Digital technologies and the disruption of the lifeworld

Christa Laurens1, Vincent Blok1, Bernice Bovenkerk1, Nolen Gertz2

1WUR, Netherlands, The; 2UT, Netherlands, The

Socially disruptive technologies like digital technologies (e.g. AI, digital twins, social media etc.) raise societal concerns, such as concerns about surveillance capitalism, instrumentalization of production and consumption, and datafication of virtually all domains of human and non-human life. We can frame these concerns in terms of the disruption of the lifeworld – i.e. the meaningful environment of everyday life experience in which we are at home and live and act together. In this paper, we assume that SDT’s do not only impact those who use them, but also have a broader impact on the lifeworld in which we live and act. That is to say, that it is possible to identify general patterns in the way in which SDT’s disrupt the lifeworld. The question becomes what are these patterns of SDT’s and is it possible to distinguish 21st century SDT’s and previous generations of SDT’s, ranging from the telescope to the printing press to the steam engine?

The central aim of this paper is to reflect on general patterns emerging from 21st century SDT’s. To this end, the paper will consist of three parts. In part one, we will conduct a phenomenological analysis of the concept of “lifeworld” in order to gain an understanding of the World that is disrupted by SDT’s. In this part, the focus will be on an explication of the Husserlian concept of lifeworld. Having gained an understanding of the meaning of lifeworld, we will turn in part two of the paper to general patterns in the way in which modern technologies disrupt the lifeworld. To this end, we consider ‘classical’ philosophers of technology who did not explicitly focus on the specific category of SDT’s in their work, but might nonetheless provide important insights for contemporary debates, for instance societal disruptions associated with scientific method and technization (Husserl), Enframing (Gestell) and cybernetics (Heidegger), device paradigm (Borgmann), concretization (Simondon), and acceleration (Stiegler). After the discussion of general patterns in part two, we will turn to a critical discussion of these philosophical insights in part three of the paper. In this part, we consider the prominent case of AI . The aim of this final part of the paper is to examine whether the general patterns as conceptualized by Husserl/ Heidegger/ Borgmann/ Simondon/ Stiegler suffice to explain the way in which AI can be said to socially disrupt the lifeworld, or whether something is still missing from our explanation. Our hypothesis is that digital technologies like AI are partly covered by these theories, but also constitute a new type of disruption that requires philosophical analysis. In the paper, we provide a framework to study the patterns of disruption of SDT’s.

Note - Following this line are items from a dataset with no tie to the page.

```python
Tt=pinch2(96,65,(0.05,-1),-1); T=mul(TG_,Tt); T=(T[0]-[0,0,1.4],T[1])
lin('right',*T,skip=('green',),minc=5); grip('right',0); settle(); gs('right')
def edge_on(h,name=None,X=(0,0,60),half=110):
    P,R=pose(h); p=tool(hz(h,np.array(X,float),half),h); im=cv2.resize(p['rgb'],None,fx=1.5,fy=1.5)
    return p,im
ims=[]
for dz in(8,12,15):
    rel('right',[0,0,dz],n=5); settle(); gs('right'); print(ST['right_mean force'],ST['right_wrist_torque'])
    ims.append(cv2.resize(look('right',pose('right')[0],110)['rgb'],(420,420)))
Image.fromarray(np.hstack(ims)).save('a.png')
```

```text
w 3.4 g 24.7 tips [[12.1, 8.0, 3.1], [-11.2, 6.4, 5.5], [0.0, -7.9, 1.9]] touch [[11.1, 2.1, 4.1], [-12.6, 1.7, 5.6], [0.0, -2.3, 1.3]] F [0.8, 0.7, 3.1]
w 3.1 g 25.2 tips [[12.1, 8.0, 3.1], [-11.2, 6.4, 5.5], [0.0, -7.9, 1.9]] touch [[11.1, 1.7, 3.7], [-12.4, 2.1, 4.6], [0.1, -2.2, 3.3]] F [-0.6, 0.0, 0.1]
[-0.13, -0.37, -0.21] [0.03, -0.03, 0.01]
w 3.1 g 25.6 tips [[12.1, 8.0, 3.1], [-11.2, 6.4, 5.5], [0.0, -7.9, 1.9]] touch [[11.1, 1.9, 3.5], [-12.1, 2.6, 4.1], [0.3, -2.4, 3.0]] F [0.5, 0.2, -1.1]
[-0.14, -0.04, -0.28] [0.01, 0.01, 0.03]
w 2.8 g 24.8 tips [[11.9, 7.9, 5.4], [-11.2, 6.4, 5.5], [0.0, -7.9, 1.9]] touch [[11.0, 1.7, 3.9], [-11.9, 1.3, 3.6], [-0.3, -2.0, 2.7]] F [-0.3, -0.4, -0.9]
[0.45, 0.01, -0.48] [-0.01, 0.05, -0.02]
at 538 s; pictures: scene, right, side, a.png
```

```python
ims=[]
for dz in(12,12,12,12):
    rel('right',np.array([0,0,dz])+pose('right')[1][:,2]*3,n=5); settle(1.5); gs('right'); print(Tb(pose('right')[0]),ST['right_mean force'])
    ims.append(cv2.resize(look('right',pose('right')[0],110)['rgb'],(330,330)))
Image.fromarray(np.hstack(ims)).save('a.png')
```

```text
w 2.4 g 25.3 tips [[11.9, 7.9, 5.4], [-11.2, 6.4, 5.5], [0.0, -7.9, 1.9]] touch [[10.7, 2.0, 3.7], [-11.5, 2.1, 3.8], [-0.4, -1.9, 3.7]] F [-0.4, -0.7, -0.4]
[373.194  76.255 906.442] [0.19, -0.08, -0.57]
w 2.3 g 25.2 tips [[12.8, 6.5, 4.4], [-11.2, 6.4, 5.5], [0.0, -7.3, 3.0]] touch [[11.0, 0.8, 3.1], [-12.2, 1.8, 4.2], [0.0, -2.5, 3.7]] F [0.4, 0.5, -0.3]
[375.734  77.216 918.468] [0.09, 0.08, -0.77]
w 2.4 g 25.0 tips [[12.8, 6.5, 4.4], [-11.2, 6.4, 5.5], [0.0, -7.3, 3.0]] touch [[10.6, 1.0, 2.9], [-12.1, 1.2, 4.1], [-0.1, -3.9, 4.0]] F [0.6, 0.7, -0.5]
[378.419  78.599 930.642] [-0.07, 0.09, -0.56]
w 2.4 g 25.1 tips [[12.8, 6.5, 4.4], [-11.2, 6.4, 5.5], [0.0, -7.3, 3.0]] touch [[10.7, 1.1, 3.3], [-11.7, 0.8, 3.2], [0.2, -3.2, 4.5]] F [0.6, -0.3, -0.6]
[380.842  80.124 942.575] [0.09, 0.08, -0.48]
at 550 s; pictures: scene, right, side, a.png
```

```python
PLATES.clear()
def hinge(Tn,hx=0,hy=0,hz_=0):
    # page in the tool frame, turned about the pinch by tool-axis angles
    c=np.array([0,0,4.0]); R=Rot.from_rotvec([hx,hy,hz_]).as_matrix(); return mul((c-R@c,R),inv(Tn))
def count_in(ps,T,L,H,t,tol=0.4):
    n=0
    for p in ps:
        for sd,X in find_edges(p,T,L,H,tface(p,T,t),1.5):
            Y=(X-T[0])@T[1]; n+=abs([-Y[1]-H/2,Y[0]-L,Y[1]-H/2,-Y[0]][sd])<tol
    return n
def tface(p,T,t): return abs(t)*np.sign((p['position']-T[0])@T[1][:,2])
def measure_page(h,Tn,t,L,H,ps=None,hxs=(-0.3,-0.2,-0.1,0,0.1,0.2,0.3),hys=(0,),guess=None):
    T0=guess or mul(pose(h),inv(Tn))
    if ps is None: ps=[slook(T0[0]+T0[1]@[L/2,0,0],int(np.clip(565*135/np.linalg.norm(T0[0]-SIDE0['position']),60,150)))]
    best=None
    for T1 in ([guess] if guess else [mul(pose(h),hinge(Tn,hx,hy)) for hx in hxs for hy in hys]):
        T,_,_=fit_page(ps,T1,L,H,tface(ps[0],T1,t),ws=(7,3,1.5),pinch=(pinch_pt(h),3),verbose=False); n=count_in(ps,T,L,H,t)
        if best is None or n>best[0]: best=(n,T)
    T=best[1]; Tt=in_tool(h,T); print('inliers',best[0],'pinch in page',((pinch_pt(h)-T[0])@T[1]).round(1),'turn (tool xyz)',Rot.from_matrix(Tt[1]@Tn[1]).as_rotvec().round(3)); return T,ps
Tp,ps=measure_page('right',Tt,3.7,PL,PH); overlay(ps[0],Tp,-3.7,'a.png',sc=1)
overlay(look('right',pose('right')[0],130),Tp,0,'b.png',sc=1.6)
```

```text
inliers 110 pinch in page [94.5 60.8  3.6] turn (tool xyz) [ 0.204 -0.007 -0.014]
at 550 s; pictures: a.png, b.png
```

Understanding deep technological disruptiveness as the social construction of human kinds

Wybo Houkes

Eindhoven University of Technology, Netherlands, The

There has recently been a surge of interest in socially ‘disruptive’ or ‘transformative’ effects of technologies, i.e., changes in “patterns of human communication or interaction … caused by a technological shift” (Carlsen et al. 2010). Discussions often focus on paradigmatic examples, such as green-energy and machine-learning technologies, and relevant societal responses. Some have gone beyond a case-oriented approach to identify shared features and key factors for disruptiveness (e.g., Schuelke-Leech 2018; Hopster 2021) or to bring out the role of conceptual disruption, i.e., challenges to “established classificatory practices and norms” (Löhr 2023). One key factor identified in these more general analyses is the depth or order of magnitude of disruptiveness. It has been emphasized how some disruptions “go to the heart of our human self-understanding” (Hopster 2021: 6) or how a “community is … forced to make a classificatory decision that has severe social ramifications” (Löhr 2023: 5). This still leaves open why and how some technological disruptions have this depth, especially in cases where there are no obvious conceptual conflicts or connections to fundamental ethical concepts.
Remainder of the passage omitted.